"Sucio y desprolijo": un exhaustivo y necesario recorrido por la historia del metal argentino

Dividido en capítulos que hacen hincapié en las distintas décadas, el documental recorre desde los inicios marcados por la represión policial y la marginalidad, hasta el presente, en donde se convirtió en un género instalado en el panorama artístico global del país.

"Sucio y desprolijo", el "rockumental" de Paula Alvarez y Lucas Lot Calabró que se estrenó el jueves en el Cine Gaumont Espacio Incaa y se proyecta los sábados en el Centro Cultural San Martín, propone un exhaustivo recorrido de dos horas por la historia del metal argentino, en un trabajo que se destaca por la riqueza de los testimonios de los principales protagonistas del género y las imágenes de archivo.
Dividido en capítulos que hacen hincapié en las distintas décadas, el documental hace justicia al repasar la ignorada historia del metal argentino para el establishment musical, desde los inicios marcados por la represión policial y la marginalidad, hasta el presente, en donde se convirtió en un género instalado en el panorama artístico global del país.
El filme cuenta con los valiosos testimonios de figuras claves como el ex V8 Alberto Zamarbide; el líder de Rata Blanca, Walter Giardino; la hermana de Pappo, Liliana Napolitano; Juan Espósito, de El Reloj; Claudio Marciello, de Almafuerte; Antonio Romano, de Malón; y Ricardo Iorio, uno de los puntos fuertes de la película, quien cuenta con un capítulo especial.
El proyecto nació como una tesis realizada por los directores cuando cursaban la carrera de Comunicación Social en la Universidad de La Plata, según explicó Alvarez a Télam.
"Con Lucas íbamos a recitales juntos, intercambiábamos discos y todo eso. Ahí surgió la idea de hacer un documental que relate lo que es el movimiento metalero acá; un estudio sobre cómo de ser un público violento y reprimido pasó a convertirse en un grupo que asiste a los shows con su familia", contó la directora.
"El tema siempre estuvo relegado. Cuando se habla de rock argentino, nunca se mencionan a las bandas de metal, salvo algunos casos muy relevantes. Nos pareció que el documental podía ser un aporte", añadió.

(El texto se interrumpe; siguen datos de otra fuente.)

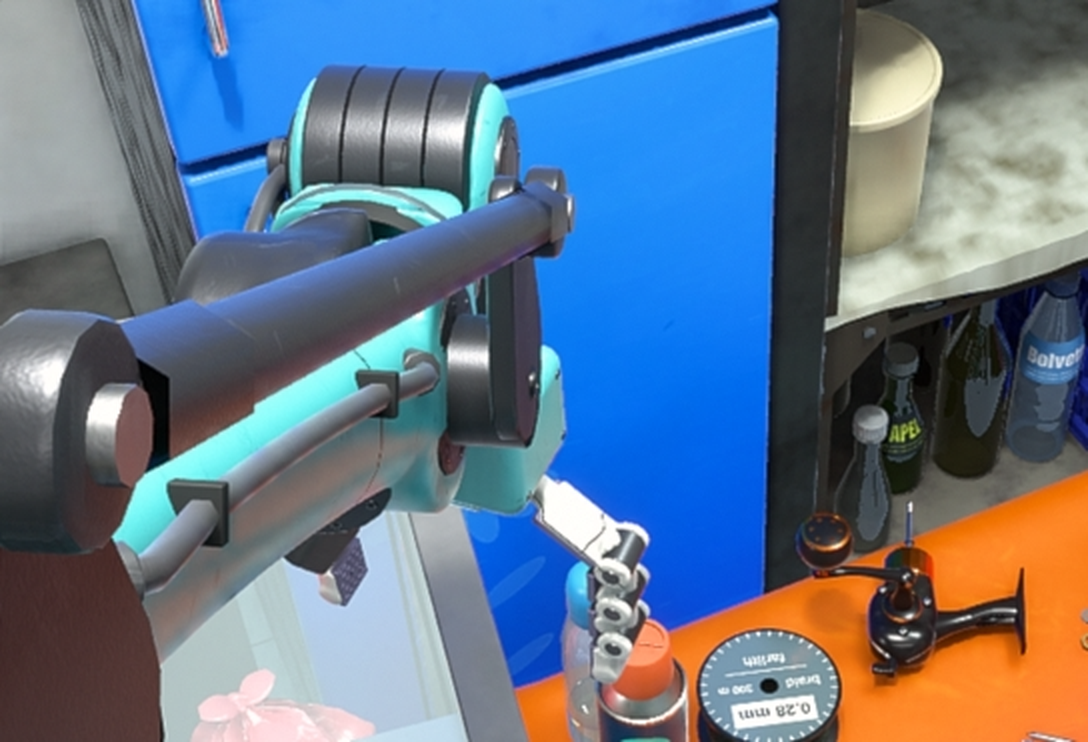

El recorrido se inicia con los primeros palotes del género esbozados en los albores del rock argentino con sus vertientes más "duras", representadas en los blues de Manal y de Pappo.
En este sentido, resulta un verdadero hallazgo el relato de Espósito, de El Reloj, acerca de los primeros intentos del uso del doble bombo en la batería y las resistencias a esta innovación; así como el recuerdo de los primeros conciertos de Riff y la irrupción en escena de la fundacional V8.
"Uno de los problemas era que no teníamos cómo conseguir material de archivo. Fue muy difícil conseguir cosas relacionadas con la historia del metal. Por suerte, contamos con la colaboración de los músicos y de los fan, a través de las redes sociales, así que el armado del documental fue un poco comunitario", destacó Alvarez.
Otro de los puntos fuertes de la película aparece cuando se relata la historia de la fallida foto de las "Brigadas Metaleras", el incondicional grupo de fans del heavy metal de la primera hora, en Barrancas de Belgrano, que V8 intentó realizar para la tapa de su disco debut "Luchando por el metal", de 1983, frustrada por el accionar represivo de la policía.
Tanto los testimonios obtenidos, las imágenes de archivo y la narración del episodio citado dan cuenta de un notable trabajo de producción que, según los realizadores, llevó alrededor de seis años.
"Hubo un primer corte para el trabajo de la facultad en 2012 y, desde entonces, nos pusimos a trabajar para complementar con entrevistas", señaló Alvarez, quien destacó que existe una gran cantidad de material que quedó fuera de la película.